According to a new study published recently, it has shown that younger Americans have a lot more credit card debts than the older generations. But what is interesting is that the older Americans seem to encourage their children to use credit as a ‘safety measure.’
These facts came to light after these studies were conducted on 27 white American populations who were from the middle income category. The researchers from Ecole des Hautes Etudes Commerciales du Nord of France, Lisa Penaloza, and Michelle Barnhart of Oregon State University wanted to get an insight into the attitudes, cultural meanings, and perceptions behind how the American population views credit and debt which may have contributed to the recession in some way.
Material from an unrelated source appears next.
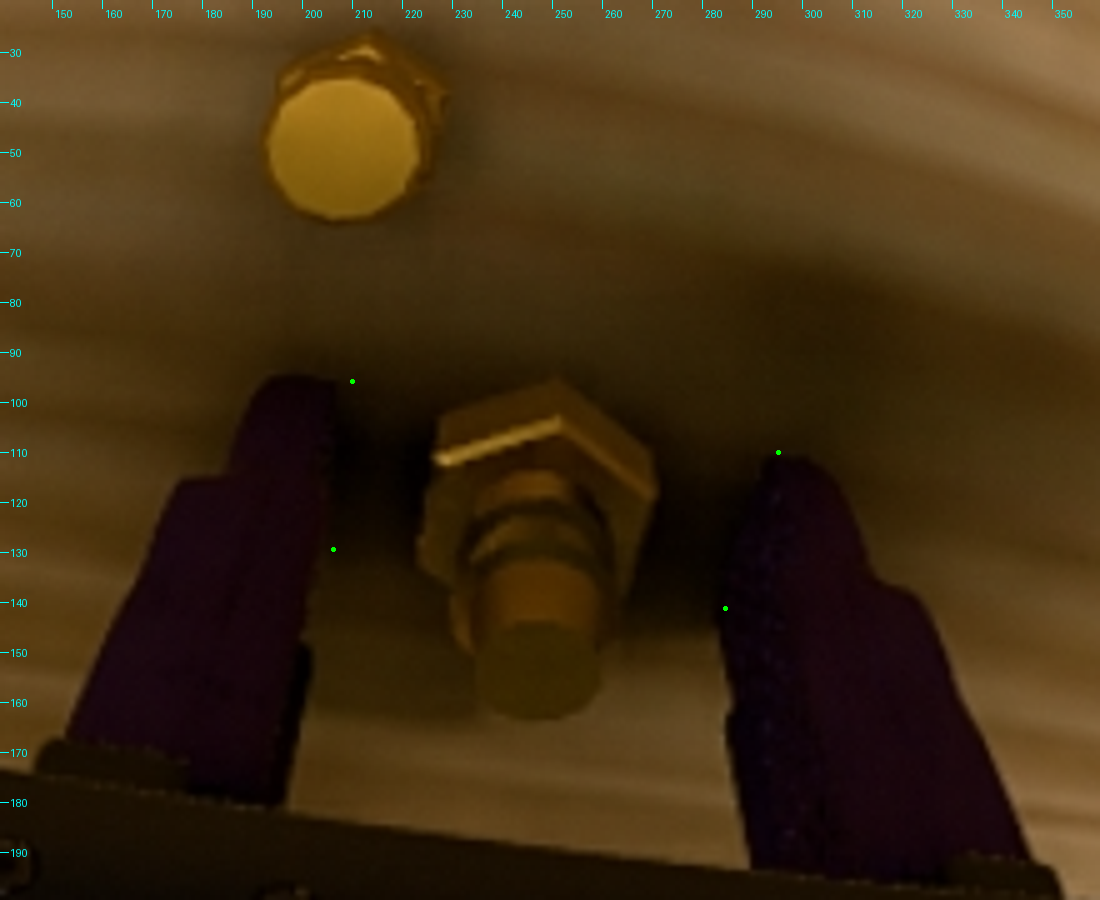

The details of the interviews that were conducted would be published in the Journal of Consumer Research in their December issue. These interviews with the participants are presently available online.
According to Barnhart, the recession was not just because people were greedy or dumb but due to their compelling lifestyles where people lived way beyond their means.
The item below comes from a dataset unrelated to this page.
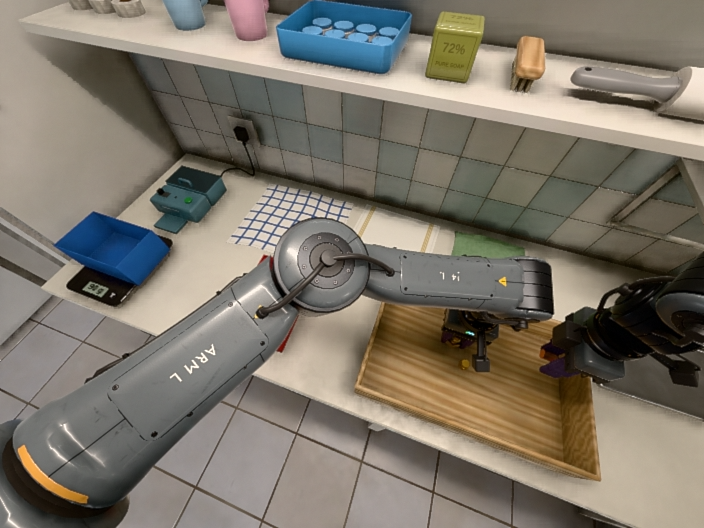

Americans spent around 9.3% of their income paying off debts in the year 2008. In 2010, there were more than 24% of the families in the US alone who had mortgages owing to more than what their homes were worth. Going by the interviews that were conducted before the 2008 recession, researchers found out that though the consumers agreed in principle that they should cut down on their debt, they took on significant amounts of debt because this was just their normal way of life. As one of the participants had put it aptly ‘taking debt was the American way of life.’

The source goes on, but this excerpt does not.